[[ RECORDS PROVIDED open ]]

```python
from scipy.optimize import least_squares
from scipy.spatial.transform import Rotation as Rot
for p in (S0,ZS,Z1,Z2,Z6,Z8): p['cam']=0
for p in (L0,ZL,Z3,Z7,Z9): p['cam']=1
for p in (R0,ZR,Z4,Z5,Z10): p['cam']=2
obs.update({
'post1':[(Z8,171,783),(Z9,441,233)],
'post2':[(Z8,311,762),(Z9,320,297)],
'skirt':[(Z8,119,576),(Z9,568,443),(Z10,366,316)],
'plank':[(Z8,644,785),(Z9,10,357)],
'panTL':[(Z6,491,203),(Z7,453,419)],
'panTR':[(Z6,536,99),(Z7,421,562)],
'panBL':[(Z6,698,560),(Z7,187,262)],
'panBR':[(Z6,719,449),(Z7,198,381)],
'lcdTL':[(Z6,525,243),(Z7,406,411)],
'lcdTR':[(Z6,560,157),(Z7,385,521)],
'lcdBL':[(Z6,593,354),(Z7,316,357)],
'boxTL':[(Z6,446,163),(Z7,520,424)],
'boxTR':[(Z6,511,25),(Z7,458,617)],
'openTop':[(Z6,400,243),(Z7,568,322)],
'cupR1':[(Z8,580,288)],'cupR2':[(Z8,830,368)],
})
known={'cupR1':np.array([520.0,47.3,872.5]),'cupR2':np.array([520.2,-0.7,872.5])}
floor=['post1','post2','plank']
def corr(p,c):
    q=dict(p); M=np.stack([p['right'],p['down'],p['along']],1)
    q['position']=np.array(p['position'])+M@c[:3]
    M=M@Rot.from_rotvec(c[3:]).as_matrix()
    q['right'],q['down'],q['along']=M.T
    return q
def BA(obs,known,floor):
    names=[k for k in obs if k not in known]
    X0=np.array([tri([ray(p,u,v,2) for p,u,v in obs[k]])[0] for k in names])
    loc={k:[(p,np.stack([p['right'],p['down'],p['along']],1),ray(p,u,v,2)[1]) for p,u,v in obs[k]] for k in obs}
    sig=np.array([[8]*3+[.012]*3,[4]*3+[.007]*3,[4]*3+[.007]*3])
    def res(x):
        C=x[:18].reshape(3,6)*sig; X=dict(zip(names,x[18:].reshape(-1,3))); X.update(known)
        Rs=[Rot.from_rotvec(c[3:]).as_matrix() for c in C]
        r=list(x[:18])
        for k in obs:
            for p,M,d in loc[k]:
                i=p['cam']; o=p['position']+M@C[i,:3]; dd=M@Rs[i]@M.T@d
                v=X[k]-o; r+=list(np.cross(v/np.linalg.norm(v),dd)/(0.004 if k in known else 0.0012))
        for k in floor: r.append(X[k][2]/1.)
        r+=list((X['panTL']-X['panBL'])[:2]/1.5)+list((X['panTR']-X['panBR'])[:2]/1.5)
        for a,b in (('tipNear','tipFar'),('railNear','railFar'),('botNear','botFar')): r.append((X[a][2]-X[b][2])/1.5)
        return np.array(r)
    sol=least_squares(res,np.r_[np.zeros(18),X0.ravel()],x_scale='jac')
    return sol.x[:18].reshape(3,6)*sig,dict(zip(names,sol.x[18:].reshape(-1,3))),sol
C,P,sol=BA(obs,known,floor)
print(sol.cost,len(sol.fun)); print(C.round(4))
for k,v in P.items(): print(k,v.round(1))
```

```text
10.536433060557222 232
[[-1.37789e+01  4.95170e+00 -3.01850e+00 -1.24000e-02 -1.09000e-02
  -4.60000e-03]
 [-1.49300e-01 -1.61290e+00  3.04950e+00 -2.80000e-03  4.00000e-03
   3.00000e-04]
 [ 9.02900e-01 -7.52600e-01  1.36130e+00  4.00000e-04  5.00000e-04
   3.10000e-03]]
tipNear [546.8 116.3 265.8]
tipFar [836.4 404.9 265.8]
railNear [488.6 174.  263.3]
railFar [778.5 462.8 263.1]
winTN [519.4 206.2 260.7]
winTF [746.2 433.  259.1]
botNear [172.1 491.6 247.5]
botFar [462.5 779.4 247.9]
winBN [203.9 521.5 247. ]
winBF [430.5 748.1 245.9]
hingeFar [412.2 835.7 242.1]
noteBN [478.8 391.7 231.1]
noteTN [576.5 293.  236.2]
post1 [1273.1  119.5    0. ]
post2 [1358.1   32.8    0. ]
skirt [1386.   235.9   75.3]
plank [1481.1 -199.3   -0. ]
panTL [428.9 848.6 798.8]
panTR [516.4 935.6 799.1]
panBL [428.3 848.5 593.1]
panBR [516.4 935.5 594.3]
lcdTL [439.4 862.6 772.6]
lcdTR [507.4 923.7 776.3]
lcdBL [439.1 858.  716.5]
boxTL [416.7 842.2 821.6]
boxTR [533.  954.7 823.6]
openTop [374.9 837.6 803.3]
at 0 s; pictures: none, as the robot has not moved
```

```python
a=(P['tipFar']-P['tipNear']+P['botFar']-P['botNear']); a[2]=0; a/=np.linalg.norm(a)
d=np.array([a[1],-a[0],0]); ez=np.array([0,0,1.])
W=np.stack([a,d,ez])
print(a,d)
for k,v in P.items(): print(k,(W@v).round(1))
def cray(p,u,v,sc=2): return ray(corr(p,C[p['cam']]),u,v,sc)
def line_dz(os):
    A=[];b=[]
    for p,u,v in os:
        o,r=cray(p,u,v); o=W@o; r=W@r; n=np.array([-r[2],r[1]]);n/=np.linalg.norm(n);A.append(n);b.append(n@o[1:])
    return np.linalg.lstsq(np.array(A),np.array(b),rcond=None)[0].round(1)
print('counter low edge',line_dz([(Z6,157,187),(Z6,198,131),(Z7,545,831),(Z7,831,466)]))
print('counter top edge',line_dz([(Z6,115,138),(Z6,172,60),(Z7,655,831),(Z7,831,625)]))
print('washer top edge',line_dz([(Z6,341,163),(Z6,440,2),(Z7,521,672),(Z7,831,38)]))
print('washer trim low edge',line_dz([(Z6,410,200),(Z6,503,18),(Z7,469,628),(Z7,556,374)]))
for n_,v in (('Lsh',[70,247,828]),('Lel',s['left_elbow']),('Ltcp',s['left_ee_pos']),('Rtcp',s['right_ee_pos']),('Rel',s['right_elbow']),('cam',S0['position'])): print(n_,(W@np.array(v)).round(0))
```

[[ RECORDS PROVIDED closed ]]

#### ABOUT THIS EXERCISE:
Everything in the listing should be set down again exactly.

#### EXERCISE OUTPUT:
```python
from scipy.optimize import least_squares
from scipy.spatial.transform import Rotation as Rot
for p in (S0,ZS,Z1,Z2,Z6,Z8): p['cam']=0
for p in (L0,ZL,Z3,Z7,Z9): p['cam']=1
for p in (R0,ZR,Z4,Z5,Z10): p['cam']=2
obs.update({
'post1':[(Z8,171,783),(Z9,441,233)],
'post2':[(Z8,311,762),(Z9,320,297)],
'skirt':[(Z8,119,576),(Z9,568,443),(Z10,366,316)],
'plank':[(Z8,644,785),(Z9,10,357)],
'panTL':[(Z6,491,203),(Z7,453,419)],
'panTR':[(Z6,536,99),(Z7,421,562)],
'panBL':[(Z6,698,560),(Z7,187,262)],
'panBR':[(Z6,719,449),(Z7,198,381)],
'lcdTL':[(Z6,525,243),(Z7,406,411)],
'lcdTR':[(Z6,560,157),(Z7,385,521)],
'lcdBL':[(Z6,593,354),(Z7,316,357)],
'boxTL':[(Z6,446,163),(Z7,520,424)],
'boxTR':[(Z6,511,25),(Z7,458,617)],
'openTop':[(Z6,400,243),(Z7,568,322)],
'cupR1':[(Z8,580,288)],'cupR2':[(Z8,830,368)],
})
known={'cupR1':np.array([520.0,47.3,872.5]),'cupR2':np.array([520.2,-0.7,872.5])}
floor=['post1','post2','plank']
def corr(p,c):
    q=dict(p); M=np.stack([p['right'],p['down'],p['along']],1)
    q['position']=np.array(p['position'])+M@c[:3]
    M=M@Rot.from_rotvec(c[3:]).as_matrix()
    q['right'],q['down'],q['along']=M.T
    return q
def BA(obs,known,floor):
    names=[k for k in obs if k not in known]
    X0=np.array([tri([ray(p,u,v,2) for p,u,v in obs[k]])[0] for k in names])
    loc={k:[(p,np.stack([p['right'],p['down'],p['along']],1),ray(p,u,v,2)[1]) for p,u,v in obs[k]] for k in obs}
    sig=np.array([[8]*3+[.012]*3,[4]*3+[.007]*3,[4]*3+[.007]*3])
    def res(x):
        C=x[:18].reshape(3,6)*sig; X=dict(zip(names,x[18:].reshape(-1,3))); X.update(known)
        Rs=[Rot.from_rotvec(c[3:]).as_matrix() for c in C]
        r=list(x[:18])
        for k in obs:
            for p,M,d in loc[k]:
                i=p['cam']; o=p['position']+M@C[i,:3]; dd=M@Rs[i]@M.T@d
                v=X[k]-o; r+=list(np.cross(v/np.linalg.norm(v),dd)/(0.004 if k in known else 0.0012))
        for k in floor: r.append(X[k][2]/1.)
        r+=list((X['panTL']-X['panBL'])[:2]/1.5)+list((X['panTR']-X['panBR'])[:2]/1.5)
        for a,b in (('tipNear','tipFar'),('railNear','railFar'),('botNear','botFar')): r.append((X[a][2]-X[b][2])/1.5)
        return np.array(r)
    sol=least_squares(res,np.r_[np.zeros(18),X0.ravel()],x_scale='jac')
    return sol.x[:18].reshape(3,6)*sig,dict(zip(names,sol.x[18:].reshape(-1,3))),sol
C,P,sol=BA(obs,known,floor)
print(sol.cost,len(sol.fun)); print(C.round(4))
for k,v in P.items(): print(k,v.round(1))
```

```text
10.536433060557222 232
[[-1.37789e+01  4.95170e+00 -3.01850e+00 -1.24000e-02 -1.09000e-02
  -4.60000e-03]
 [-1.49300e-01 -1.61290e+00  3.04950e+00 -2.80000e-03  4.00000e-03
   3.00000e-04]
 [ 9.02900e-01 -7.52600e-01  1.36130e+00  4.00000e-04  5.00000e-04
   3.10000e-03]]
tipNear [546.8 116.3 265.8]
tipFar [836.4 404.9 265.8]
railNear [488.6 174.  263.3]
railFar [778.5 462.8 263.1]
winTN [519.4 206.2 260.7]
winTF [746.2 433.  259.1]
botNear [172.1 491.6 247.5]
botFar [462.5 779.4 247.9]
winBN [203.9 521.5 247. ]
winBF [430.5 748.1 245.9]
hingeFar [412.2 835.7 242.1]
noteBN [478.8 391.7 231.1]
noteTN [576.5 293.  236.2]
post1 [1273.1  119.5    0. ]
post2 [1358.1   32.8    0. ]
skirt [1386.   235.9   75.3]
plank [1481.1 -199.3   -0. ]
panTL [428.9 848.6 798.8]
panTR [516.4 935.6 799.1]
panBL [428.3 848.5 593.1]
panBR [516.4 935.5 594.3]
lcdTL [439.4 862.6 772.6]
lcdTR [507.4 923.7 776.3]
lcdBL [439.1 858.  716.5]
boxTL [416.7 842.2 821.6]
boxTR [533.  954.7 823.6]
openTop [374.9 837.6 803.3]
at 0 s; pictures: none, as the robot has not moved
```

```python
a=(P['tipFar']-P['tipNear']+P['botFar']-P['botNear']); a[2]=0; a/=np.linalg.norm(a)
d=np.array([a[1],-a[0],0]); ez=np.array([0,0,1.])
W=np.stack([a,d,ez])
print(a,d)
for k,v in P.items(): print(k,(W@v).round(1))
def cray(p,u,v,sc=2): return ray(corr(p,C[p['cam']]),u,v,sc)
def line_dz(os):
    A=[];b=[]
    for p,u,v in os:
        o,r=cray(p,u,v); o=W@o; r=W@r; n=np.array([-r[2],r[1]]);n/=np.linalg.norm(n);A.append(n);b.append(n@o[1:])
    return np.linalg.lstsq(np.array(A),np.array(b),rcond=None)[0].round(1)
print('counter low edge',line_dz([(Z6,157,187),(Z6,198,131),(Z7,545,831),(Z7,831,466)]))
print('counter top edge',line_dz([(Z6,115,138),(Z6,172,60),(Z7,655,831),(Z7,831,625)]))
print('washer top edge',line_dz([(Z6,341,163),(Z6,440,2),(Z7,521,672),(Z7,831,38)]))
print('washer trim low edge',line_dz([(Z6,410,200),(Z6,503,18),(Z7,469,628),(Z7,556,374)]))
for n_,v in (('Lsh',[70,247,828]),('Lel',s['left_elbow']),('Ltcp',s['left_ee_pos']),('Rtcp',s['right_ee_pos']),('Rel',s['right_elbow']),('cam',S0['position'])): print(n_,(W@np.array(v)).round(0))
```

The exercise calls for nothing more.